II. Origin of corporations

 In simple language, corporation means a group of individuals coming together to carry on a business. Corporation is a creation of law, a business entity recognised by law. Though, English law establishes the origin of modern corporation in the fourteenth century or so, yet some authors [3] are of the view that the origin of corporation could be sought in the twelfth century or perhaps in the Roman law where, juristic person was said to have been recognized. Sir Henry Maine suggested that a sort of corporate (as opposed to the individual) responsibility was at the very heart of the primitive legal system. Society was not what it is assumed to be at present, a collection of individuals. In fact, and in view of the men who comprised it, it was an aggregation of families. The law recognized this system of small independent corporations[4]. Corporations are of two kinds:

(a) Corporation Aggregate, and

(b) Corporation Sole.

 Corporation Aggregate is an incorporated body having membership of several persons. It is formed by number of persons known as share holder who pool their resources to create a fund known as capital to start with and it works for common interest of all the share holder and prime being profit making[5]. It was the industrial revolution of the seventeenth century and improvement in the transportation system thereby, which brought about the previously unanticipated changes not only in the size and structure of the corporations but also in the role and functions corporations play in the society. Over the past century, the concept of a corporation has shifted from the notion of an enterprise headed by one entrepreneur, who both owns and runs the going concern, to that of an organisation where stock ownership becomes separated from the control of the corporation’s affairs, the latter being managed by a professional, hired and self-perpetuating bureaucracy. Further, the individual shareholder’s role has changed from part-owner to investor, and its importance has diminished in large corporations where the most significant shareholders are collective entities. The attachment of the shareholder to the corporation is becoming secondary and indirect, reflecting the fact that corporations serve a variety of interests besides those of shareholders, including those of their employees, customers and the community at large. And hence, it has been observed that “the corporation can no longer be identified with a single homogeneous group of individuals. Its decisions and activities are the resultant of and are responsive to a complicated set of interests and conflicting claims”[6]. This is the more significant change for the purposes of the criminal law and for imputing corporate criminal liability on the corporations.

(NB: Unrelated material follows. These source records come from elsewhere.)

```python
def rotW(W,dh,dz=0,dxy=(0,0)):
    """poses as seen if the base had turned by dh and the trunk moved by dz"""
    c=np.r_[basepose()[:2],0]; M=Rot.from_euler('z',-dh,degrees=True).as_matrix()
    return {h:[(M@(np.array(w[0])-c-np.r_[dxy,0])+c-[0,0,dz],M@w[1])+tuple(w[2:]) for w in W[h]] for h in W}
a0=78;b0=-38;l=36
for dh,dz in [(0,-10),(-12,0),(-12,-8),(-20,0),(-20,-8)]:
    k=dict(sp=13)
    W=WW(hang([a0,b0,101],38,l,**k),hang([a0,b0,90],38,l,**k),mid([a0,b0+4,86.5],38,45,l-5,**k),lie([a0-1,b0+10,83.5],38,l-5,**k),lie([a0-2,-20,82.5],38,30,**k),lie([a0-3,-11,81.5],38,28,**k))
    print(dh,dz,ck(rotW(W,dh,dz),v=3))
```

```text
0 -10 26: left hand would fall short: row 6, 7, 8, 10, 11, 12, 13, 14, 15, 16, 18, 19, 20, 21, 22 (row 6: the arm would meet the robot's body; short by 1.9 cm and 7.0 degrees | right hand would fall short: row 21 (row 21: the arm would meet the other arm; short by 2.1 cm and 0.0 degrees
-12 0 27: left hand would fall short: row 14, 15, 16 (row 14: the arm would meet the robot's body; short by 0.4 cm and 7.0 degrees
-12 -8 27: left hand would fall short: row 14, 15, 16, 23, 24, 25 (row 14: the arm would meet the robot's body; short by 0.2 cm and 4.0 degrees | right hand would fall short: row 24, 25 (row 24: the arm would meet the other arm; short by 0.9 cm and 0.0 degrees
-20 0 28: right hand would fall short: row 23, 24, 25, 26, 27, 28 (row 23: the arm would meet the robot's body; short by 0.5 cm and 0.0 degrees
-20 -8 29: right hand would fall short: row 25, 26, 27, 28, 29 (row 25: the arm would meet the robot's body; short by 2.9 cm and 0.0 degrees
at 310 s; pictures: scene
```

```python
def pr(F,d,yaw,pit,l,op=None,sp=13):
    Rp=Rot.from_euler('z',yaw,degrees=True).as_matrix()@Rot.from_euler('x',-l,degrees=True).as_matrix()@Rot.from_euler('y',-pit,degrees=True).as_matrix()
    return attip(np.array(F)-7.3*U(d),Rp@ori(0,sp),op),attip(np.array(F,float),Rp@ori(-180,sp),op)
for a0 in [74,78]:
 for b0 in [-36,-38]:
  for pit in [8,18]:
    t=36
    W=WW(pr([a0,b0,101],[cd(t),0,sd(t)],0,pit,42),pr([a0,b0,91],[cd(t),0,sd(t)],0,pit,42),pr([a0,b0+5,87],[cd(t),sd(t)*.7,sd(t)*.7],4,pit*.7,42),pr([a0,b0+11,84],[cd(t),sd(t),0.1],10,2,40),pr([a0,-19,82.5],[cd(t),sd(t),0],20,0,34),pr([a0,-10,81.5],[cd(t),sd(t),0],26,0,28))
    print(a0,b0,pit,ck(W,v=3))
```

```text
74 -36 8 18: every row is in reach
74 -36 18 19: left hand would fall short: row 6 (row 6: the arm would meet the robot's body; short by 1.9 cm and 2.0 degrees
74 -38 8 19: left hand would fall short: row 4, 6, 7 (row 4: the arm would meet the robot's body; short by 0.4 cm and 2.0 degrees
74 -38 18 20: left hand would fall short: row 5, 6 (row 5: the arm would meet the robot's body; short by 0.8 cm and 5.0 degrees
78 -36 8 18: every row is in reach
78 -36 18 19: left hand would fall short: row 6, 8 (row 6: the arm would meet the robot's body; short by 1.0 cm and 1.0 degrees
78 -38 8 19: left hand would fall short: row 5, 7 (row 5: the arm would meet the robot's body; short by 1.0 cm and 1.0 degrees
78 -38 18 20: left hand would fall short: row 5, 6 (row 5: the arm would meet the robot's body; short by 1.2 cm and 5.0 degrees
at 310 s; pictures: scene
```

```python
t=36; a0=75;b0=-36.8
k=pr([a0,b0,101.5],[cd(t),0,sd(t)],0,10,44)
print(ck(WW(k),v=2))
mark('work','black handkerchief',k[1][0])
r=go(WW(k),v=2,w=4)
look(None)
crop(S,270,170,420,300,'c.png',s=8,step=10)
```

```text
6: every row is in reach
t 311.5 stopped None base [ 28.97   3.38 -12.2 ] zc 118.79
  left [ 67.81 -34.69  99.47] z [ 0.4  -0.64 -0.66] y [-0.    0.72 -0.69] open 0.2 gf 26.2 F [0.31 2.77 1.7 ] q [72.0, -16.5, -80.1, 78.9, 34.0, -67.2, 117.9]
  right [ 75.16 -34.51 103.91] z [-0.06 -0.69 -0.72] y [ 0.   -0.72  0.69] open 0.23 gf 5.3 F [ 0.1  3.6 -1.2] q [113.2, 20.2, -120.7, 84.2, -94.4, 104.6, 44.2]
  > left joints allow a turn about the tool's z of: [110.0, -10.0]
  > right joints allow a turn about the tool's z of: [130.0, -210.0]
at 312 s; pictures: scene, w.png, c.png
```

 In today’s economic and social structure, a corporation possesses functional structures, it is permanent, large, formal, complex and goal-oriented, and has decision-making structures. Although not all corporations share the characteristic of being large-scale operations involving many individual participants, it should be noted that small corporations do not generally raise the same problems for prosecutors as large ones. Moreover, the social importance of an organization’s policies and decisions increase with the magnitude of its resources, reflecting the greater potential of large organizations to cause substantial harm. It has also been observed that the large corporations tend to breed the conditions for disaster. The larger the corporation, the greater the diffusion of responsibility, and the greater the possibility for disaster, and for disaster of greater reach.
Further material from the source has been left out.